4. Сара даже не знала, что подумать, когда в гостиную вошел Вельзевул в довольно-таки странной одежде. Так одевались, следуя моде в прошлом веке. На нем был темно-коричневый шерстяной пиджак, кроем и фасоном изобличавший его чикагское происхождение, белый воротник, непомерно широкие полы, чулки, словом, нечто причудливое и свободное в обшлагах. Он встал перед ней и скрестил на животе руки: глаза его икрились лукавством, в уголках губ пряталась улыбка. Он веселым видом своим хотел показать, что сейчас он в образе.

— В некоторых отношениях мне нравится быть квакером, — пояснил Вельзевул.

— Смею вас спросить, сэр, — сказала Сара в манере того времени. — Что тому причиной?

— Обратитесь к лидеру нашей общины, он объяснит, — в той же учтивой манере отвечал Вельзевул. — Квакеры, как никто другой, умели жить в полном соответствии со всеми законами природы.

— У тебя есть талант к подражанию. Фантазия твоя неистощима!

— Тут не в фантазии дело, а в выборе. Если бы я мог жить человеческой жизнью, мне бы не пришлось искать себя. Есть община, которая мне очень близка по духу, я говорю о мормонах. Все у них мне нравится.

— Иногда мне кажется, что ты являешь собою тип вечного юноши.

— Хорошо сказано.

— Послушай, раз ты можешь возвращаться в прошлое, почему бы тебе не прожить жизнь какого-нибудь квакера, себе в удовольствие.

— Прошлое неизменно. Я не могу втереться в уже завершенное событие. Но я могу присутствовать наблюдателем: возможности самостоятельно участвовать в судьбе какого-либо человека у меня нет. Сейчас ХХI век, я соответствую своему времени, поэтому я могу вмешиваться в ход любого события мирового значения, могу вредить, мешать, направлять, влиять, определять, что-то завершать.
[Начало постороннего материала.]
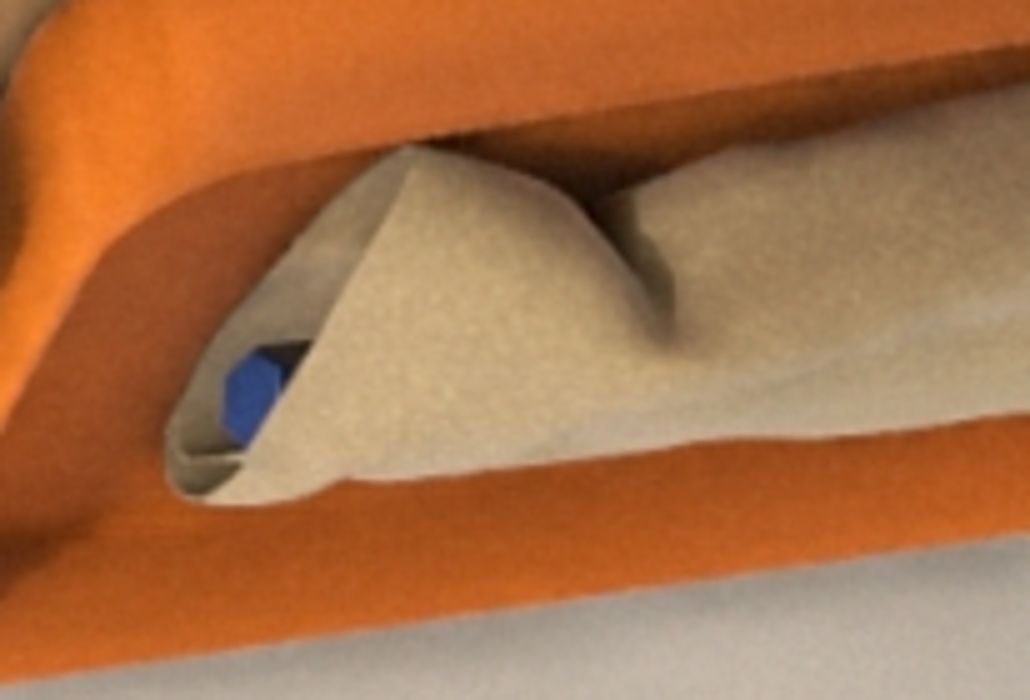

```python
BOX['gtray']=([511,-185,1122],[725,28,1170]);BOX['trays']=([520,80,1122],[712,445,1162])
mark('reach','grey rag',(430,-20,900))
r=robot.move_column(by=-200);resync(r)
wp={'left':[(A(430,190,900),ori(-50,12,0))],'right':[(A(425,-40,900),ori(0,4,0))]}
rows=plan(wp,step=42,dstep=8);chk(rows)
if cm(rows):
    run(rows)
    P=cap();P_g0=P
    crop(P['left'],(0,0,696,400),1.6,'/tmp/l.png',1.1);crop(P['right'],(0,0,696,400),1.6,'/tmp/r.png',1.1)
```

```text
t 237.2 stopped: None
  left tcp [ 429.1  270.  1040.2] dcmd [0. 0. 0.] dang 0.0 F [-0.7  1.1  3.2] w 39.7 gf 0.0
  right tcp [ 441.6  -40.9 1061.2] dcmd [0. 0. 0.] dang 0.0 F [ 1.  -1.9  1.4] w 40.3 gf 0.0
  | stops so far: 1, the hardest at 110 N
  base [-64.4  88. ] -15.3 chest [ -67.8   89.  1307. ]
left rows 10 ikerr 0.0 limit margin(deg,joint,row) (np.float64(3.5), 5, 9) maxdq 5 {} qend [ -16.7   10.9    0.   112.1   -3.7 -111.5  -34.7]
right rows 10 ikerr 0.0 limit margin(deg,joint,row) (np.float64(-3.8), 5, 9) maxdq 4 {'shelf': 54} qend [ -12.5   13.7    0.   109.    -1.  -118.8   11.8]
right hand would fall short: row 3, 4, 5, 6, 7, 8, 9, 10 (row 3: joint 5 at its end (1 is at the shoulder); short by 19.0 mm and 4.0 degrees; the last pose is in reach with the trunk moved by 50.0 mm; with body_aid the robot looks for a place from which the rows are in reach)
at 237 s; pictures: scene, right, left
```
— Одна особенность, характеризующая тебя как романтика, возможно, больше, чем что-либо другое, проявляется в твоей отчужденности. Тебе неуютно в наше время, ведь так.

— Да. Я нахожу современный мир пошлым, стремительным, много всего искусственного, фальшивого, сейчас время жирных паразитов, так я называю политиканов. Поэтому я так часто убегаю в прошлое.

— Каким образом?

— Через музыку. У меня есть ложа в Метрополитен-опера. Я был на всех премьерах, включая величайший концерт всех времен и народов, который состоялся в 1983 году в честь столетия первого театра мира.